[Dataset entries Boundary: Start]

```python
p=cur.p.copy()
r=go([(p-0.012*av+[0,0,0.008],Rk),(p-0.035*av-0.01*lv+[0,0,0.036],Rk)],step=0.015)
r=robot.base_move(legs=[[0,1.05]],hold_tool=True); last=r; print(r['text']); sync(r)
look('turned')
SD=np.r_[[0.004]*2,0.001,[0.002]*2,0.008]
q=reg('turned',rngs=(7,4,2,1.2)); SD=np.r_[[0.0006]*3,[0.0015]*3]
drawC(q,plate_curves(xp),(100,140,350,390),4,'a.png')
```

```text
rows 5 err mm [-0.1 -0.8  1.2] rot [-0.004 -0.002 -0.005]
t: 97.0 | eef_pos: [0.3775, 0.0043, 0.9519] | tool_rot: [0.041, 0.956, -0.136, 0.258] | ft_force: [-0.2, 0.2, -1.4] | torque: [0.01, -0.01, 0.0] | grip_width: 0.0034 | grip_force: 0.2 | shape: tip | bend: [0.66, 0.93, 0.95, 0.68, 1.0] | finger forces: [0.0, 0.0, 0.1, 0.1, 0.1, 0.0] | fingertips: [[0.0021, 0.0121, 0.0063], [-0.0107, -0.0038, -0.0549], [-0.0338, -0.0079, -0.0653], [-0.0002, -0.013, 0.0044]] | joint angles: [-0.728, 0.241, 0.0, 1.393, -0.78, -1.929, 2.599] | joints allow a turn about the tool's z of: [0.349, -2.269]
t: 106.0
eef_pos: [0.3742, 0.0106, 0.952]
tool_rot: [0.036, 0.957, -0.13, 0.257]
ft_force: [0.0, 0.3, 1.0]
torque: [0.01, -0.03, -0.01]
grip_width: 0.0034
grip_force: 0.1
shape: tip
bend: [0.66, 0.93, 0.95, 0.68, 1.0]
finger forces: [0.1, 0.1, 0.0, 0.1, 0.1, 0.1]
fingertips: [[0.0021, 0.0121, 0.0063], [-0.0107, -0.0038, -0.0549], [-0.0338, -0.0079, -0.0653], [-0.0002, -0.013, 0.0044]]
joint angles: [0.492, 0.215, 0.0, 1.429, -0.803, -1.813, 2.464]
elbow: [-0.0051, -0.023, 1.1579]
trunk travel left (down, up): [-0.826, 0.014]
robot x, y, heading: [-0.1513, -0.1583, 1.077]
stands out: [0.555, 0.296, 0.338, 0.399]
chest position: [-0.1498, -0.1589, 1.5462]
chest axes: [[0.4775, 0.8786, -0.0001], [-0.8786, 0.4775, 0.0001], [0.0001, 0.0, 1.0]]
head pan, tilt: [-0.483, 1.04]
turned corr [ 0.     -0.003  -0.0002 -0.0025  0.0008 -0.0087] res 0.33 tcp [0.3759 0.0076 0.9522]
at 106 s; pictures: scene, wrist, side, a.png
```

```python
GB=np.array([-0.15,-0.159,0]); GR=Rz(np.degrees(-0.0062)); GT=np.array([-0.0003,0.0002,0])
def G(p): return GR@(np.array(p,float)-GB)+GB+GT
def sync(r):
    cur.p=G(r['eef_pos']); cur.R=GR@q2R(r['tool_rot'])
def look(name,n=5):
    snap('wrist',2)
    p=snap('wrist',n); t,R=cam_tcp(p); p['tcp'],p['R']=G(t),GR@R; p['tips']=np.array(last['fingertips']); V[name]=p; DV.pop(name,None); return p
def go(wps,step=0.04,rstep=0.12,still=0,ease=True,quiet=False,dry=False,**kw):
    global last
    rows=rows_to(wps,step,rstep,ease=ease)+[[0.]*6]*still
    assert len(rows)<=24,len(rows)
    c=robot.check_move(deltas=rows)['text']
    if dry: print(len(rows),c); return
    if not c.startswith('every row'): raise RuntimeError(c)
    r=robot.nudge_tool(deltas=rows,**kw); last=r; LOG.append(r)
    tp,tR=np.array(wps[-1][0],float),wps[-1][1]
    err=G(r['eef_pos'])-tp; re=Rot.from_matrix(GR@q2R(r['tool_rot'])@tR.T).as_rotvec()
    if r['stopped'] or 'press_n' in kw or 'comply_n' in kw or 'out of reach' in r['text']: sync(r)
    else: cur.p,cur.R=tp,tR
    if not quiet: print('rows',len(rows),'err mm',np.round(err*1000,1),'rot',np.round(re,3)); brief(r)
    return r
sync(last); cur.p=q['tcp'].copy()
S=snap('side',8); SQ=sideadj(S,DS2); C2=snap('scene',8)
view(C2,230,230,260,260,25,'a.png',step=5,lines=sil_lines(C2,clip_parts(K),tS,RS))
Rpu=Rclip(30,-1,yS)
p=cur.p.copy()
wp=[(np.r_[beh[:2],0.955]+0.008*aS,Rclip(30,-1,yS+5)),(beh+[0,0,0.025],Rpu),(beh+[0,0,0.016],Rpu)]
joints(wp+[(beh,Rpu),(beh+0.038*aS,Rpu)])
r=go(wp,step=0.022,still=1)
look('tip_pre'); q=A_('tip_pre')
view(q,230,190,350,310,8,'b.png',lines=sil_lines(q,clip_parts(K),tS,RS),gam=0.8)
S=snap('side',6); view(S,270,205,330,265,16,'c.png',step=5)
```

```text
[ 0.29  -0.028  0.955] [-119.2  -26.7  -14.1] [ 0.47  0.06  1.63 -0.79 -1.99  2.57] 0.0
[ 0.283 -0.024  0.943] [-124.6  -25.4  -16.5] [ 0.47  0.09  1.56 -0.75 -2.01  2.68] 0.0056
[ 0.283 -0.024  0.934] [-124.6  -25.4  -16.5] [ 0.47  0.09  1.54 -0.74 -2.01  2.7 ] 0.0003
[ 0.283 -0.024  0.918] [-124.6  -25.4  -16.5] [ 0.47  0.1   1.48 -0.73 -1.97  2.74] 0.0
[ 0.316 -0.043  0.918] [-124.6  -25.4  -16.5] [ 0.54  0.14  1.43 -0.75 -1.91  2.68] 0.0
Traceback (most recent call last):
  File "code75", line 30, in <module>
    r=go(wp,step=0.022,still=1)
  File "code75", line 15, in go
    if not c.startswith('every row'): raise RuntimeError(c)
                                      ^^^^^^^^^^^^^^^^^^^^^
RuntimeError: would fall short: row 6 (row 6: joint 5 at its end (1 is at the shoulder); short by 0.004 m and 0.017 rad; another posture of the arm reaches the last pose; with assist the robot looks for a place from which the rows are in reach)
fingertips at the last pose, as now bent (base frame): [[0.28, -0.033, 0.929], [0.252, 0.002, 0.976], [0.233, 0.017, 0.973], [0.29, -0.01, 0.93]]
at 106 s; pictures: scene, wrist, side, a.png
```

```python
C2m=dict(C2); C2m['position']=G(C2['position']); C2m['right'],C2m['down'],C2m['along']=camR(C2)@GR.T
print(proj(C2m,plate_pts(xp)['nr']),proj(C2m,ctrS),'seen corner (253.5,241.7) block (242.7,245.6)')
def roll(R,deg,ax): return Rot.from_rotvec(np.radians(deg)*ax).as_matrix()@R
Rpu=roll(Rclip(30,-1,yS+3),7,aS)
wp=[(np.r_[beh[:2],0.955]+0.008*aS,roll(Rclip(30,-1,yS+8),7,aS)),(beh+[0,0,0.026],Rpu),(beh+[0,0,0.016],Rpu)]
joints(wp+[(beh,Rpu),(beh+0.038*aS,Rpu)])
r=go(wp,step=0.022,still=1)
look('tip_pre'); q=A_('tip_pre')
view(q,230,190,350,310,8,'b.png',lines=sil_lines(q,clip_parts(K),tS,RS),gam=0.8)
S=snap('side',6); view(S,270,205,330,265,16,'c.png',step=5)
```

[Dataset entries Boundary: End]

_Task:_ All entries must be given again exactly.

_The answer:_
```python
p=cur.p.copy()
r=go([(p-0.012*av+[0,0,0.008],Rk),(p-0.035*av-0.01*lv+[0,0,0.036],Rk)],step=0.015)
r=robot.base_move(legs=[[0,1.05]],hold_tool=True); last=r; print(r['text']); sync(r)
look('turned')
SD=np.r_[[0.004]*2,0.001,[0.002]*2,0.008]
q=reg('turned',rngs=(7,4,2,1.2)); SD=np.r_[[0.0006]*3,[0.0015]*3]
drawC(q,plate_curves(xp),(100,140,350,390),4,'a.png')
```

```text
rows 5 err mm [-0.1 -0.8  1.2] rot [-0.004 -0.002 -0.005]
t: 97.0 | eef_pos: [0.3775, 0.0043, 0.9519] | tool_rot: [0.041, 0.956, -0.136, 0.258] | ft_force: [-0.2, 0.2, -1.4] | torque: [0.01, -0.01, 0.0] | grip_width: 0.0034 | grip_force: 0.2 | shape: tip | bend: [0.66, 0.93, 0.95, 0.68, 1.0] | finger forces: [0.0, 0.0, 0.1, 0.1, 0.1, 0.0] | fingertips: [[0.0021, 0.0121, 0.0063], [-0.0107, -0.0038, -0.0549], [-0.0338, -0.0079, -0.0653], [-0.0002, -0.013, 0.0044]] | joint angles: [-0.728, 0.241, 0.0, 1.393, -0.78, -1.929, 2.599] | joints allow a turn about the tool's z of: [0.349, -2.269]
t: 106.0
eef_pos: [0.3742, 0.0106, 0.952]
tool_rot: [0.036, 0.957, -0.13, 0.257]
ft_force: [0.0, 0.3, 1.0]
torque: [0.01, -0.03, -0.01]
grip_width: 0.0034
grip_force: 0.1
shape: tip
bend: [0.66, 0.93, 0.95, 0.68, 1.0]
finger forces: [0.1, 0.1, 0.0, 0.1, 0.1, 0.1]
fingertips: [[0.0021, 0.0121, 0.0063], [-0.0107, -0.0038, -0.0549], [-0.0338, -0.0079, -0.0653], [-0.0002, -0.013, 0.0044]]
joint angles: [0.492, 0.215, 0.0, 1.429, -0.803, -1.813, 2.464]
elbow: [-0.0051, -0.023, 1.1579]
trunk travel left (down, up): [-0.826, 0.014]
robot x, y, heading: [-0.1513, -0.1583, 1.077]
stands out: [0.555, 0.296, 0.338, 0.399]
chest position: [-0.1498, -0.1589, 1.5462]
chest axes: [[0.4775, 0.8786, -0.0001], [-0.8786, 0.4775, 0.0001], [0.0001, 0.0, 1.0]]
head pan, tilt: [-0.483, 1.04]
turned corr [ 0.     -0.003  -0.0002 -0.0025  0.0008 -0.0087] res 0.33 tcp [0.3759 0.0076 0.9522]
at 106 s; pictures: scene, wrist, side, a.png
```

```python
GB=np.array([-0.15,-0.159,0]); GR=Rz(np.degrees(-0.0062)); GT=np.array([-0.0003,0.0002,0])
def G(p): return GR@(np.array(p,float)-GB)+GB+GT
def sync(r):
    cur.p=G(r['eef_pos']); cur.R=GR@q2R(r['tool_rot'])
def look(name,n=5):
    snap('wrist',2)
    p=snap('wrist',n); t,R=cam_tcp(p); p['tcp'],p['R']=G(t),GR@R; p['tips']=np.array(last['fingertips']); V[name]=p; DV.pop(name,None); return p
def go(wps,step=0.04,rstep=0.12,still=0,ease=True,quiet=False,dry=False,**kw):
    global last
    rows=rows_to(wps,step,rstep,ease=ease)+[[0.]*6]*still
    assert len(rows)<=24,len(rows)
    c=robot.check_move(deltas=rows)['text']
    if dry: print(len(rows),c); return
    if not c.startswith('every row'): raise RuntimeError(c)
    r=robot.nudge_tool(deltas=rows,**kw); last=r; LOG.append(r)
    tp,tR=np.array(wps[-1][0],float),wps[-1][1]
    err=G(r['eef_pos'])-tp; re=Rot.from_matrix(GR@q2R(r['tool_rot'])@tR.T).as_rotvec()
    if r['stopped'] or 'press_n' in kw or 'comply_n' in kw or 'out of reach' in r['text']: sync(r)
    else: cur.p,cur.R=tp,tR
    if not quiet: print('rows',len(rows),'err mm',np.round(err*1000,1),'rot',np.round(re,3)); brief(r)
    return r
sync(last); cur.p=q['tcp'].copy()
S=snap('side',8); SQ=sideadj(S,DS2); C2=snap('scene',8)
view(C2,230,230,260,260,25,'a.png',step=5,lines=sil_lines(C2,clip_parts(K),tS,RS))
Rpu=Rclip(30,-1,yS)
p=cur.p.copy()
wp=[(np.r_[beh[:2],0.955]+0.008*aS,Rclip(30,-1,yS+5)),(beh+[0,0,0.025],Rpu),(beh+[0,0,0.016],Rpu)]
joints(wp+[(beh,Rpu),(beh+0.038*aS,Rpu)])
r=go(wp,step=0.022,still=1)
look('tip_pre'); q=A_('tip_pre')
view(q,230,190,350,310,8,'b.png',lines=sil_lines(q,clip_parts(K),tS,RS),gam=0.8)
S=snap('side',6); view(S,270,205,330,265,16,'c.png',step=5)
```

```text
[ 0.29  -0.028  0.955] [-119.2  -26.7  -14.1] [ 0.47  0.06  1.63 -0.79 -1.99  2.57] 0.0
[ 0.283 -0.024  0.943] [-124.6  -25.4  -16.5] [ 0.47  0.09  1.56 -0.75 -2.01  2.68] 0.0056
[ 0.283 -0.024  0.934] [-124.6  -25.4  -16.5] [ 0.47  0.09  1.54 -0.74 -2.01  2.7 ] 0.0003
[ 0.283 -0.024  0.918] [-124.6  -25.4  -16.5] [ 0.47  0.1   1.48 -0.73 -1.97  2.74] 0.0
[ 0.316 -0.043  0.918] [-124.6  -25.4  -16.5] [ 0.54  0.14  1.43 -0.75 -1.91  2.68] 0.0
Traceback (most recent call last):
  File "code75", line 30, in <module>
    r=go(wp,step=0.022,still=1)
  File "code75", line 15, in go
    if not c.startswith('every row'): raise RuntimeError(c)
                                      ^^^^^^^^^^^^^^^^^^^^^
RuntimeError: would fall short: row 6 (row 6: joint 5 at its end (1 is at the shoulder); short by 0.004 m and 0.017 rad; another posture of the arm reaches the last pose; with assist the robot looks for a place from which the rows are in reach)
fingertips at the last pose, as now bent (base frame): [[0.28, -0.033, 0.929], [0.252, 0.002, 0.976], [0.233, 0.017, 0.973], [0.29, -0.01, 0.93]]
at 106 s; pictures: scene, wrist, side, a.png
```

```python
C2m=dict(C2); C2m['position']=G(C2['position']); C2m['right'],C2m['down'],C2m['along']=camR(C2)@GR.T
print(proj(C2m,plate_pts(xp)['nr']),proj(C2m,ctrS),'seen corner (253.5,241.7) block (242.7,245.6)')
def roll(R,deg,ax): return Rot.from_rotvec(np.radians(deg)*ax).as_matrix()@R
Rpu=roll(Rclip(30,-1,yS+3),7,aS)
wp=[(np.r_[beh[:2],0.955]+0.008*aS,roll(Rclip(30,-1,yS+8),7,aS)),(beh+[0,0,0.026],Rpu),(beh+[0,0,0.016],Rpu)]
joints(wp+[(beh,Rpu),(beh+0.038*aS,Rpu)])
r=go(wp,step=0.022,still=1)
look('tip_pre'); q=A_('tip_pre')
view(q,230,190,350,310,8,'b.png',lines=sil_lines(q,clip_parts(K),tS,RS),gam=0.8)
S=snap('side',6); view(S,270,205,330,265,16,'c.png',step=5)
```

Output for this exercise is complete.